AS BOSTON pushes for more cigarette control, Britain is being urged to snuff out Big Tobacco completely.
Last week, the Boston Public Health Commission board voted to ban cigarette sales at drug stores and college campuses, joining San Francisco in the forefront of such bans. Big Tobacco and its enablers are not going along quietly. Walgreens, the nation's 40th-ranked Fortune 500 company, filed suit this week to block the San Francisco ban on the grounds that it unfairly singles out the company. That city's ban would still allow tobacco sales at supermarkets and big-box stores that also have pharmacies.
The executive director of the Boston Public Health Commission, Barbara Ferrer, said in a telephone interview that she was not yet concerned about a lawsuit here. The Boston ban was crafted to include supermarkets or any "retail establishment that operates or has a healthcare institution within it, such as a pharmacy or drug store."
Ferrer said, "We covered it everywhere. Our general counsel said we would be easily sued if we singled out certain kinds of healthcare stores."

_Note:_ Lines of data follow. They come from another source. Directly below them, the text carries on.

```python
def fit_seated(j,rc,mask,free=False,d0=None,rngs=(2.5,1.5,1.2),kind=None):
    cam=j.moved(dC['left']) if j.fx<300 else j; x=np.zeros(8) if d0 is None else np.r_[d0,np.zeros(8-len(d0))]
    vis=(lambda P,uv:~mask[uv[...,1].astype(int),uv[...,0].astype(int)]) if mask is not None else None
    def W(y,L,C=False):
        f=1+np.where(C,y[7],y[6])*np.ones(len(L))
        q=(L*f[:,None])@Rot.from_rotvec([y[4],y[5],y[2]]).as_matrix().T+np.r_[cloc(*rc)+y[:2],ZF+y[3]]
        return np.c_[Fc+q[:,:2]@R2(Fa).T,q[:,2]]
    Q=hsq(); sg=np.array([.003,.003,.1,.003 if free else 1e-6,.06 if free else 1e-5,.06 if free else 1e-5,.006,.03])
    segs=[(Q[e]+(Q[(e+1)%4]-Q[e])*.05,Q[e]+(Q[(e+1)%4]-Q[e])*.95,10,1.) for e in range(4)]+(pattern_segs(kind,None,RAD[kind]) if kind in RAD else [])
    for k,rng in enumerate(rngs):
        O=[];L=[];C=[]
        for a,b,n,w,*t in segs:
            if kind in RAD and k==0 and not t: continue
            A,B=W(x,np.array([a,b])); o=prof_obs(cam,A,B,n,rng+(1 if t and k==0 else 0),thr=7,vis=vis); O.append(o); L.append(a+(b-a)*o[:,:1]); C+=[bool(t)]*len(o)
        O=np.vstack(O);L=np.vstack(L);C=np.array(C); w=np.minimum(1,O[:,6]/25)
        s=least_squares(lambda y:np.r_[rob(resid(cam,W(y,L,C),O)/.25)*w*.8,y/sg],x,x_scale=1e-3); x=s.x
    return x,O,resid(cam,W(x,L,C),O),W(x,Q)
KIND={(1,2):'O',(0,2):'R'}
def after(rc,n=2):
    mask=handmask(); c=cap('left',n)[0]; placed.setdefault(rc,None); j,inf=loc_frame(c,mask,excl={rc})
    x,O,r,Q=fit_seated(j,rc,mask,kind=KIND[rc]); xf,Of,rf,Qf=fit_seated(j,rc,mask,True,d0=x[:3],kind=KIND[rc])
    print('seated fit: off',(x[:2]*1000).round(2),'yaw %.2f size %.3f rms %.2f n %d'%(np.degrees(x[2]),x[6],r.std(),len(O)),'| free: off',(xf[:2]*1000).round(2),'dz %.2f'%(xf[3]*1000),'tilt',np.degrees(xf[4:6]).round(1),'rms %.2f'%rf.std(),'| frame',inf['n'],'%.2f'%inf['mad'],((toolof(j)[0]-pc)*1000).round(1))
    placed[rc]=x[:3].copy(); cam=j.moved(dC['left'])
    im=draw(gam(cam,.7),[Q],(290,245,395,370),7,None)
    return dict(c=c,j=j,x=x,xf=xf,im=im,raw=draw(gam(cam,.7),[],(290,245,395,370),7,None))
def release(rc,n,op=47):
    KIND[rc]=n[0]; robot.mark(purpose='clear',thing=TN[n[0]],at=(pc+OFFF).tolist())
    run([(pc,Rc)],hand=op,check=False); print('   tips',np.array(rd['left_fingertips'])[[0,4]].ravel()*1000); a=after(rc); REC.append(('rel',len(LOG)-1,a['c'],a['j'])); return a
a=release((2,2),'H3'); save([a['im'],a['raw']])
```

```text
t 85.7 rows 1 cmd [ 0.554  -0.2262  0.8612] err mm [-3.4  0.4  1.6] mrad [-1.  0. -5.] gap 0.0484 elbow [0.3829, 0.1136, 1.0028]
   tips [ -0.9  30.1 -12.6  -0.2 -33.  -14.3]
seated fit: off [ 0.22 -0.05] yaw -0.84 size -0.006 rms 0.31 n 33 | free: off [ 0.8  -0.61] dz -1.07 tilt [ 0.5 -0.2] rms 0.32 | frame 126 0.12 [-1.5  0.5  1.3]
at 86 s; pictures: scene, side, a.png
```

Across the ocean, the issue is moving way past the singling-out stage. The Royal College of Physicians, concerned that existing smoke-free laws, advertising bans, and cigarette taxes will still leave 5 million smokers in the United Kingdom two decades from now, threw down a more stunning gauntlet. It wants to "eradicate tobacco smoking from the UK by 2025" by making smoking "as unappealing, unattractive, unaffordable and unavailable as possible, as quickly as possible."

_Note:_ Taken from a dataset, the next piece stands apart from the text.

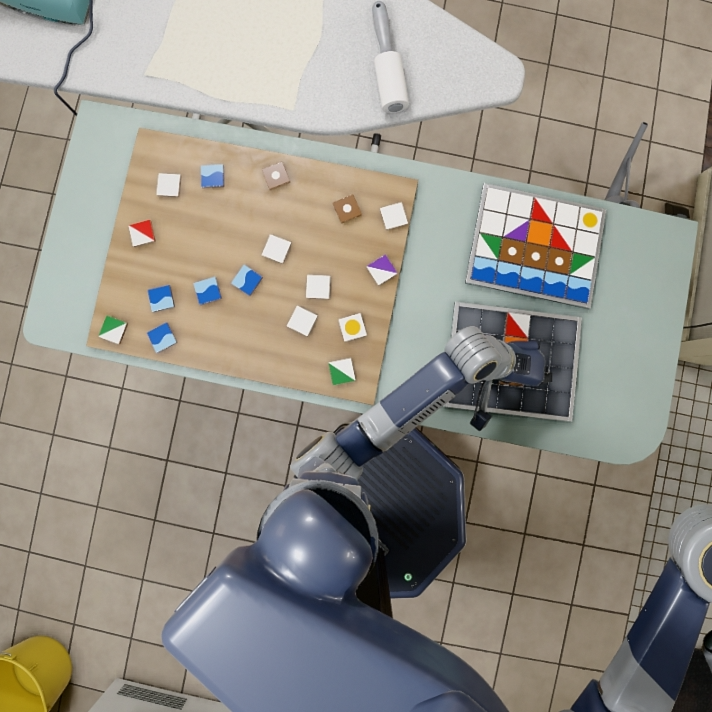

The 490-year-old professional body said taxes should be increased 10 percent, every year, on cigarettes, cigars, and other smoked tobacco products. The college says the government should ban the sale of smoked tobacco products in any store where children are permitted. It should apply Class A drug penalties for smuggling and underage sales, thus treating tobacco like heroin, according to the college.
The college said that all tobacco outlets should be licensed and the number of licensed retailers should be reduced every year. Vending machines would be eliminated and Internet sales of smoked tobacco would be prohibited. The hours that tobacco can be sold should be restricted (like we do for alcohol) and plain generic packaging would be required for all products.
The college also recommended that movies and TV shows that "endorse, glamorize, encourage or otherwise condone smoking" receive age-ratings similar to entertainment that depicts violence, explicit sexual behavior, or illegal drug use. It said such TV shows should not be shown before 9 p.m.
That college would also make antismoking medicinal products more available over the counter and free to anyone using national health services.
Ferrer said she was excited by the proposal by the Royal College.
"They've got some interesting things in there that we haven't even thought about," she said. "I'm pleased that people are starting to talk about the fact that these are very dangerous products. We should be making it very difficult, if not impossible for kids to get access to it. Obviously, what we're doing is not good enough when you've got a concerted effort by the tobacco companies to lure new smokers against our tiny public health budgets."
Last month, the National Cancer Institute released a report that found that despite existing restrictions, cigarette companies spent $13.5 billion ($37 million a day) on advertising and promotion in the United States in 2005. Smoking is depicted in at least 75 percent of box-office hit movies, and one-third of movies showed identifiable cigarette brands. Twenty percent of television shows and 25 percent of music videos depict smoking. "The health consequences of smoking are rarely depicted in movies," the report said.
Ferrer said she thought the goal of a smokeless Britain or United States by 2025 was realistic, if government was serious about limiting access. "There is so much movement around this, that I will really bet that five to 10 years from now, it will be really difficult to buy tobacco products in this country. I can see it city by city. People are saying we have to protect our children."